Welcome, Kalshane!
And Allyson, that's a good idea. That way once you sell, you'll already have your website started to help you promote your work.
Riley ,'Conversations with Dead People'
A place for Buffistas to discuss, beta and otherwise deal and dish on their non-fan fiction projects.
Welcome, Kalshane!
And Allyson, that's a good idea. That way once you sell, you'll already have your website started to help you promote your work.
Picture ten drabble [link]
Mom was so proud of the white parlor. Shoes were banned, and God help the person who brought food anywhere near that expensive white wall-to-wall carpet.
Then came The Day Aunt Trixie Brought Her Poodle.
When the air cleared, Aunt T. had sworn anathema to us and five generations backwards and forwards, the poodle was shivering under the driver's seat of Aunt T.'s Buick, and Mom was at the rumpus room bar with a big scotch and soda.
"We need a long-haired white Persian," she said, sipping thoughtfully. "It will match beautifully. We must get it before Trixie arrives for Thanksgiving."
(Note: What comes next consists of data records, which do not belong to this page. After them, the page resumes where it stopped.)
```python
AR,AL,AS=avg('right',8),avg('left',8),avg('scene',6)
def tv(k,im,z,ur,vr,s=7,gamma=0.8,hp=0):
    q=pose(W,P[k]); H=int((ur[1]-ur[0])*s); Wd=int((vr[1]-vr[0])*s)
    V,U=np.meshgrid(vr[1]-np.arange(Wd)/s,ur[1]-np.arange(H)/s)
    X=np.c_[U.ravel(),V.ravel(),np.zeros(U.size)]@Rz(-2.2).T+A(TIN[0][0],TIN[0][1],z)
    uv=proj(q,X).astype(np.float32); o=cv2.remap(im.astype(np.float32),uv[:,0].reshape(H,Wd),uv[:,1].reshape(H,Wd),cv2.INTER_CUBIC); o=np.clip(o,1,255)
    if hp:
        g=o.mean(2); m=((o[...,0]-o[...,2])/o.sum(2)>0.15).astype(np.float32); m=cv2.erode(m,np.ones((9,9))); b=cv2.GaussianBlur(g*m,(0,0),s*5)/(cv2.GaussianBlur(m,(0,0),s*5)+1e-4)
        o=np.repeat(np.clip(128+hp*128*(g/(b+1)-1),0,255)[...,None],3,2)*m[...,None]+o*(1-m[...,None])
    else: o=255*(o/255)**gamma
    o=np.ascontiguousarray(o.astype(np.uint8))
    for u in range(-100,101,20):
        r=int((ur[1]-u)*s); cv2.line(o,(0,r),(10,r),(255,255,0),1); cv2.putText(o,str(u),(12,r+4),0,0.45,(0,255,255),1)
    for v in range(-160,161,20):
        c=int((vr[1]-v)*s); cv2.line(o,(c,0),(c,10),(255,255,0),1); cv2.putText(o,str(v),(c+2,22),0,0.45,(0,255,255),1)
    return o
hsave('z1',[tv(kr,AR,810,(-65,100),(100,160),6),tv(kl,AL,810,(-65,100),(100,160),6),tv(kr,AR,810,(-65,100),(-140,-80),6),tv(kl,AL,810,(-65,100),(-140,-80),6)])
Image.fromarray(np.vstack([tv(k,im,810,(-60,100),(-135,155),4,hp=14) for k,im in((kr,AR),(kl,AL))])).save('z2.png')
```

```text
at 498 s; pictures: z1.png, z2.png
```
"Aunt T.'s allergic to cats," I said carefully.
Mom smiled. "Pity."
snerk
That's a good one, connie. "Pity." Hee.
eta: Welcome, Kalshane! It's nice to see new faces around here. Come be an old one with the rest of us. Take that as you read it.
Christmas 1949.
It was the last Christmas we spent together as a foursome. I was so happy. Adolphe had asked me to marry him and we were going to tell the family on Christmas Eve after mass. Look how happy I appear. Rita and Bernard had been married just the month before; I thought life could only get better.
Now, I can see signs I didn’t see then. Rita and Bernard had become so serious. They hardly laughed, or even smiled, anymore. Even Adolphe was hiding things from me by then.
Ironic, isn’t it, that Rita and Bernard named her daughter Celeste?
Thanks for the welcome, all.
Come be an old one with the rest of us. Take that as you read it.
It reads very much as a compliment, and reminds me of an old "story in the round" setting some of my friends created in their Creative Writing class back in high school. (I didn't take the class because until I started on my first novel, I actually had very little interest in writing. I was very much a math/science nerd with little interest in English until at some point near the end of my junior year when I did a complete flip-flop. Also, it was taught by a teacher I hated at the time, but as I've grown older realized was one of the better ones.) In any case, the setting was a sort of inter-dimensional poetry bar and the regulars were called "Old Friends". Which is probably only interesting or amusing to me.
Right. So let's hope I'm less rambling if I try to write something in earnest around here.
Alright, here goes:
Back then, Grampa meant the world to me. His smile, his laugh, the soft squeak of his chair rocking as we read a book together. When anyone asked me what I wanted to be when I grew up, I said I wanted to be just like Grampa. I loved most when he’d let me do grown-up things like drive his car–safely in his lap on empty country roads–or the time he helped me get a suit just like his for Aunt Virginia’s wedding.
Now the memories I treasure are from when he acted just like me. Hunkered down on the floor together over the wooden blocks we built into castles and trains and bridges. Two children with nothing but time and imagination.
(24 words over, but I'm not sure where I can tighten it up.)
You'll find it. It's one of the reasons I like drabbles. It forces you to be spare.
I don't worry too much about word counts, just try to keep as concise as possible. My drabble suddenly developed a plot that needed dealt with.
(waving at Kalshane) What Sail said; settle on in.
Allyson! I've got a nifty web page and its sole purpose is to keep people posted about the books and reviews and appearances and stuff. It's an excellent idea - muchly recommended. And BTW, if I set up a date to come down there and a thing at the LA Mystery Bookstore, when's good? Last time, you were up here, with Perkins, and I was in LA with food poisoning, signing books, alone and disconsolate.
Some excellent drabbles, yo.
I have achieved a single hardback copy of "Matty Groves." Arrived in the post today; very pretty indeed. It's possible I'm getting blase about this.
Partially xposted from Bitches, because I'm suddenly losing my enthusiasm for the WIP now that I'm almost at the ending:
Have you ever felt your enthusiasm flag for a story right as you hit the ending? I'm basically a chapter and an epilogue away from finishing the WIP, and suddenly the writing feels like going through the motions and my climax seems lame and anticlimactic. I'm pushing through--I'm not about to abandon a book this long so close to the end--and I really hope it's better than I think it is, but I hate feeling this way when I've been so passionate about the WIP up until now.